Старик поддёрнул ошейник росомахи, а она, выражая готовность, заурчала.
— У нас есть свидетели, они подтвердят… — непроизвольно сжимая дуло карабина, сообщил Исайчев.
— Нет у вас свидетелей! — ощерился старик. — Едва живой Валентин? Так, он меня не опознал? — Мессиожник захохотал, издавая тихий булькающий звук. — О, как глазки округлились, удивляетесь откуда знаю? Слышал! Да, да и на заборе моего дома в Холмогорах жучки есть и в сортире. Где хочу, там и ставлю. Мой дом!

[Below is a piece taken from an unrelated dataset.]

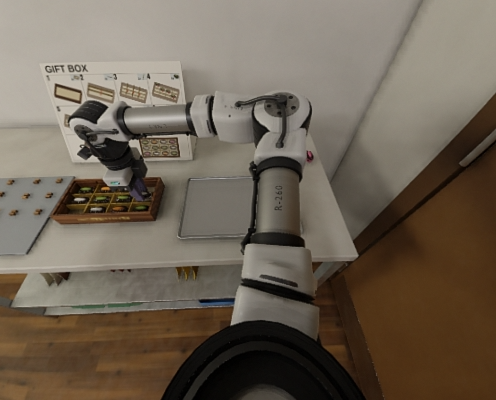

— Ну что тут скажешь? Подслушивать, подсматривать, подделывать вы мастак, Ефим Абрамович, только не обольщайтесь. Свидетели найдутся. И про дикую росомаху сказки рассказывать тоже не получится. Росомаха одна и зовут её Ахма, ровно как ту, поводок которой вы держите в руке. Что такое ДНК, вы Ефим Абрамович, вероятно в курсе. В тереме на этом острове её и ваших следов уйма, отказаться вряд ли удастся. Хотя золото и всё связанное с ним нас не особо интересует. Им, убитыми старателями, покушением на Асю, картой перспективных разработок, которую вы купили и в дальнейшем использовали, будут заниматься другие ведомства. Мы приехали по просьбе Шамрая Юрьевича Костюхина — сына Майры и Юрия Костюхина, которого ты отнял у них, имитируя семейную жизнь заслуженного человека. Мы приехали расследовать убийство Романовского.
— Шамрая Костюхина?! Я дал пацану другое имя! Я его воспитал! Он Русаков Александр Егорович, понял, сыскарь! И носит моё отчество и фамилию. Мою — Егора Ильича Русакова.
— Не было на свете такого человека: Егора Ильича Русакова. Паспорт был! Человека не было.
Мессиожник сунул правую руку в карман, устрашающе вытаращил глаза полные безмолвного ужаса, выкрикнул:
— Не было?! Щас, это «не было» достанет пистолет и стрельнёт тебе в башку… беги лучше… беги…
Сердце Исайчева забилось, набирая крейсерскую скорость, но он всё же решился:
— Нет у вас, Ефим Абрамович, пистолета! В вашем кармане монета с профилем Ленина, но он, к счастью, давно отстрелялся.
Из руки Мессиожника выпал конец поводка. Он опустил голову, посмотрел, как плетёный ремешок коричневой змейкой обвил куст. Очки скользнули по серому носу, упали в снег. Старик сделал нерешительный шаг, наступил на очки. Близоруко щурясь, уставился в переносицу Исайчева, зачем-то поднял и опустил руку. Зверь лежал у его ног, утробно хрипел, вздыбленная шерсть перекатывалась на загривке волнами.
Михаил на всякий случай попятился к берёзе, приподнял карабин.
— Попрощаемся, сыскарь, — зарычал старик.